Morire had always imagined temptation as a violent storm—something that arrived with thunder, uprooting trees and shattering windows. A dramatic, unmistakable crisis of the soul. She believed it would be loud, garish, wrapped in the cheap scent of danger, something she could point to and decisively walk away from. Temptation, in her mind, was a single, discrete moment of failure.
The reality was a slow, quiet drowning.
Temptation, she was learning, was not a shout but a whisper. It wasn’t a force that broke down your door; it was a presence that slipped in through a crack you didn’t know was there, settled into a corner, and made itself at home. It arrived wearing the respectable clothes of conversation, the gentle mask of concern, the plausible skin of harmless, flattering attention. It asked for nothing. It simply was, a constant, low-grade alternative to the friction of her real life.
And before her defenses could even mobilize, temptation had not only learned her name—it had begun speaking her language.
The glossy novelty of university had worn completely away, revealing the grinding machinery beneath. Lectures were no longer inspiring; they were torrents of information to be captured and regurgitated. Deadlines bred like anxious rabbits. Sleep was a currency she was perpetually bankrupt in.
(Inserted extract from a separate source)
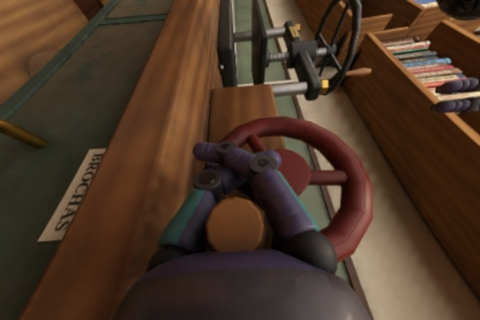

A low hum of stress had become her body’s new background noise, a tense ache permanently seated in her shoulders and behind her eyes.
Deji, attuned to her frequencies, heard the change in her silence.
“Your voice sounds thin lately,” he said one evening, the phone line crackling with distance. “Like you’re speaking from the bottom of a well.”
She managed a weak smile he couldn’t see. “It’s just the marathon. The middle is always the hardest.”
“You say ‘just’ a lot,” he observed gently. “As if your weariness is an apology.”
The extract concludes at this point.